ケース 9-83】図 9-73 が示すように、ブレスレットの開口部のクラスプは柔軟ではない。
分析する:
一般的に、セキュリティ・ラッチは、タング・スプリングが失われた時のスリップを防ぐために、ボックス・クラスプの両側にセットされる。セキュリティー・ラッチは最も一般的な安全装置で、適切な締め付けが要求される。長期間の摩擦で壊れることがあり、緩すぎると "留め金 "を弾くことができない。緩すぎると "留め金 "の役割を果たせなくなる。
ケース 9-84】図 9-74 が示すように、セキュリティー・ラッチが締まっていない。
分析する:
一般的に、セキュリティ・ラッチは、タング・スプリングが失われた時のスリップを防ぐために、ボックス・クラスプの両側にセットされる。セキュリティー・ラッチは最も一般的な安全装置で、適切な締め付けが要求される。長期間の摩擦で壊れることがあり、緩すぎると "留め金 "を弾くことができない。緩すぎると "留め金 "の役割を果たせなくなる。
[ケース 9-85] 図 9-75 に示すように、オープン・バングルのサイズは条件を満たしていない。
分析する:
オープン・バングルには、バングルの直径と開口部のサイズに特定の要件がある。この場合、オープン・バングルの必要な開口サイズは3.51cmだが、実際のサイズは3.84cmである。
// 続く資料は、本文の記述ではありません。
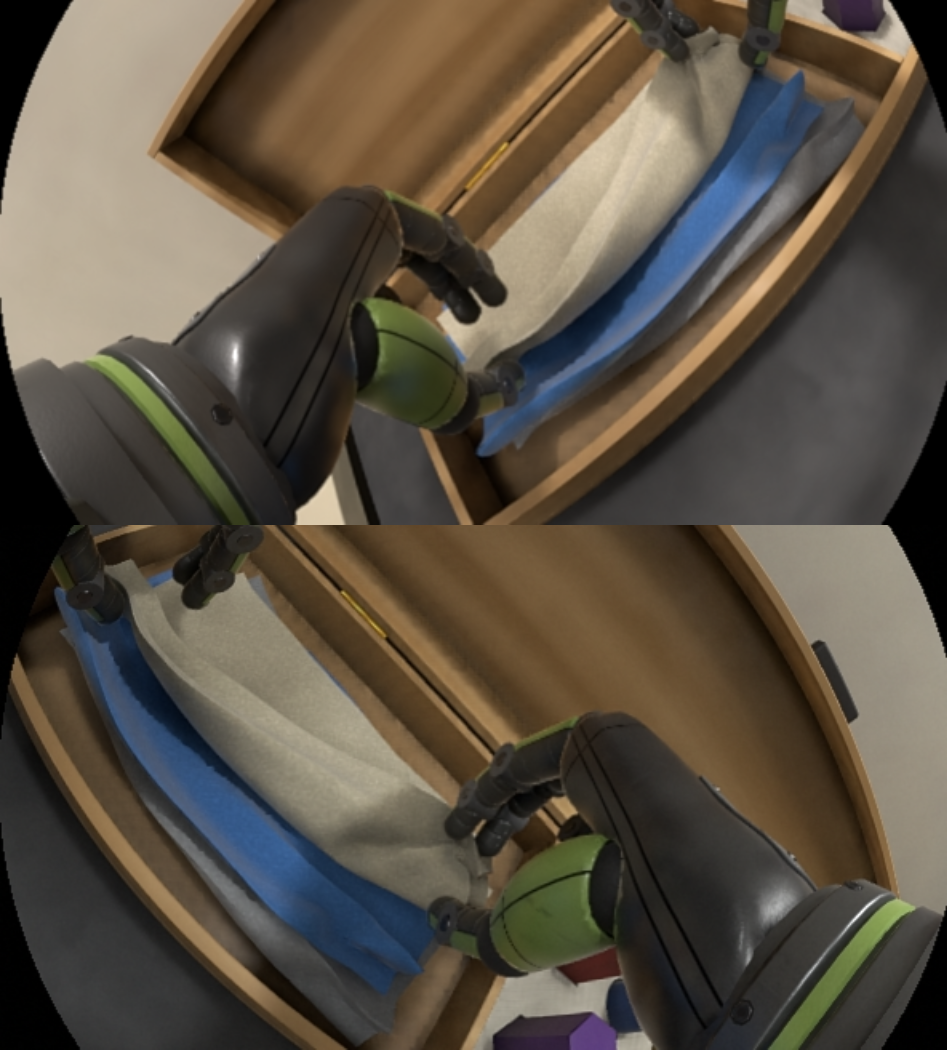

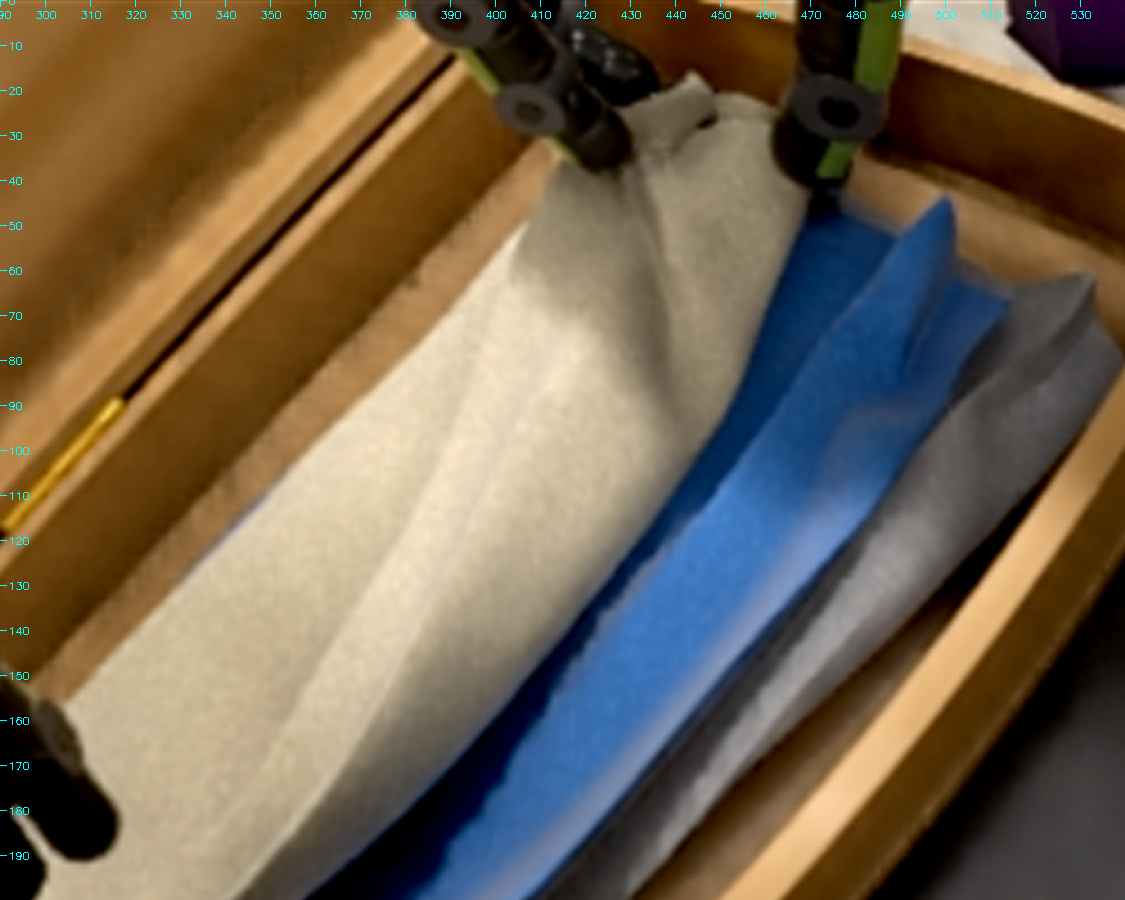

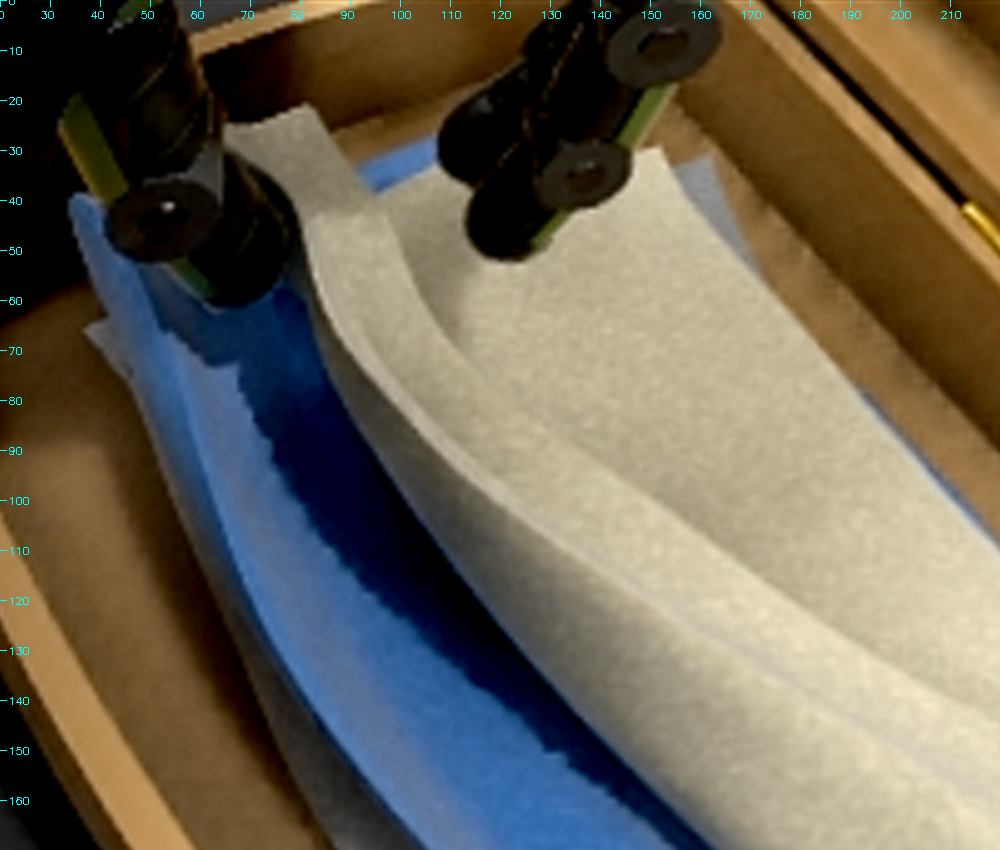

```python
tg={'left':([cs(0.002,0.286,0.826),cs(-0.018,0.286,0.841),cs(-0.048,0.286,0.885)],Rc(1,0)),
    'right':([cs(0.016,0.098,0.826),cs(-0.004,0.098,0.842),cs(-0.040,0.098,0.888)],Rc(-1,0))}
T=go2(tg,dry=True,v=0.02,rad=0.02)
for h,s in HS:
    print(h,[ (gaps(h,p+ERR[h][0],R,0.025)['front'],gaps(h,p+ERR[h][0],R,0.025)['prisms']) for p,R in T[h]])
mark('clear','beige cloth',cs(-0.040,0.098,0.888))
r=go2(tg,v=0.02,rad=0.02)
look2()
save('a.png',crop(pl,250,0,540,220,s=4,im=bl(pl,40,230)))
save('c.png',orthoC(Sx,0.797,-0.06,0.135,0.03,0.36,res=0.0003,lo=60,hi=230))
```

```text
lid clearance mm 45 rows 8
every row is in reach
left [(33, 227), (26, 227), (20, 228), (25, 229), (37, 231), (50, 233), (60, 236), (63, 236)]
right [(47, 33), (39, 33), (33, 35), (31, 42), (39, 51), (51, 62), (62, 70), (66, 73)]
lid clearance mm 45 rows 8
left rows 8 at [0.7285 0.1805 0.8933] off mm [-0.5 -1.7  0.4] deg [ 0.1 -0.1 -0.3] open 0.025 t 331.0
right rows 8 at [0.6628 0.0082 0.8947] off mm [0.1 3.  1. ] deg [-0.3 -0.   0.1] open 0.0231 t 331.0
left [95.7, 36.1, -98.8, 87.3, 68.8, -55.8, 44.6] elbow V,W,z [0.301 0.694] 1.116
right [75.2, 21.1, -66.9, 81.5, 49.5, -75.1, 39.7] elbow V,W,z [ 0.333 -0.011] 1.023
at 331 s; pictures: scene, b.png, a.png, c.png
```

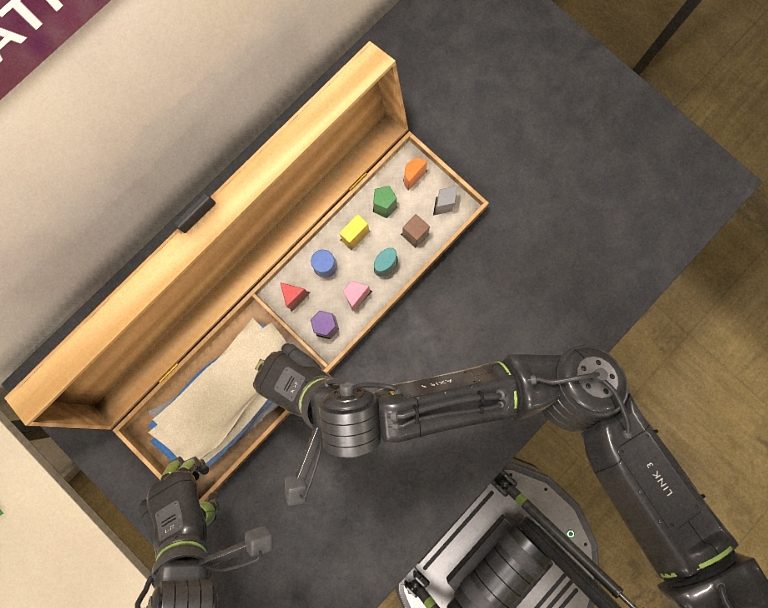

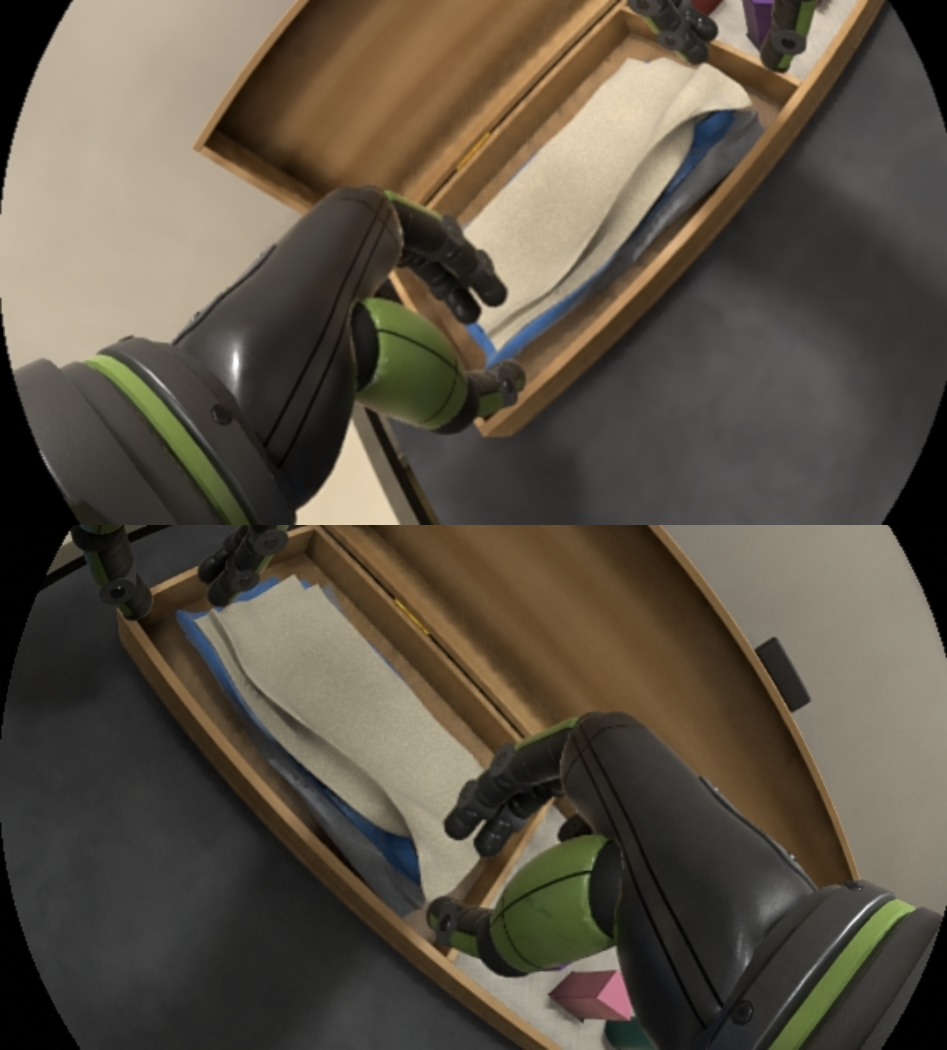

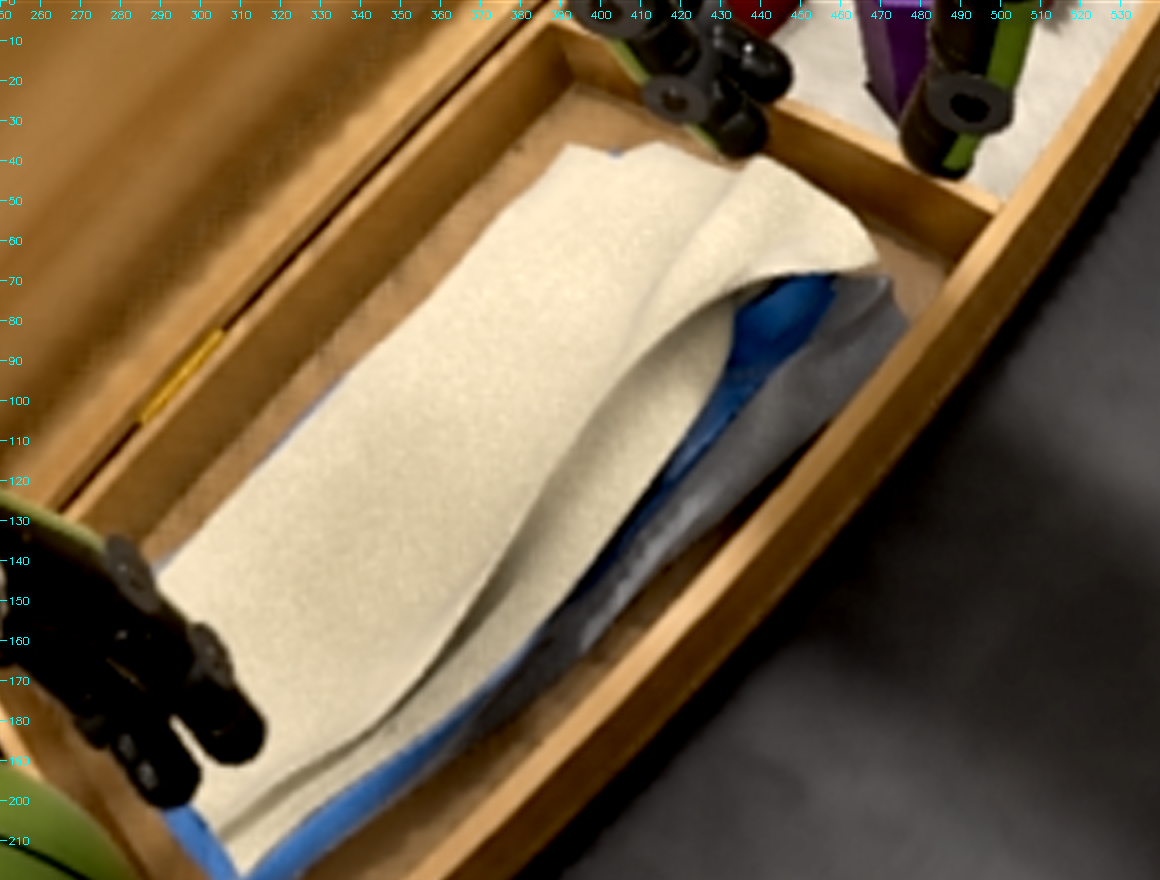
オープンバングルのため、製造中に変形が起こり、特に材料強度が低い場合、寸法が要件を満たさなくなる可能性がある。この問題を解決するには、一方では十分な弾力性のある材料を選択し、他方では研磨中にバングルのサイズ補正に注意を払う。
[ケース9-86】 バングルを留め具の部分で着用すると、図9-76に示すように手が擦れる。
分析する:
着け心地をよくするために、バングルの留め具部分は滑らかで、手が擦れることがなく、凹凸がないことが望ましい。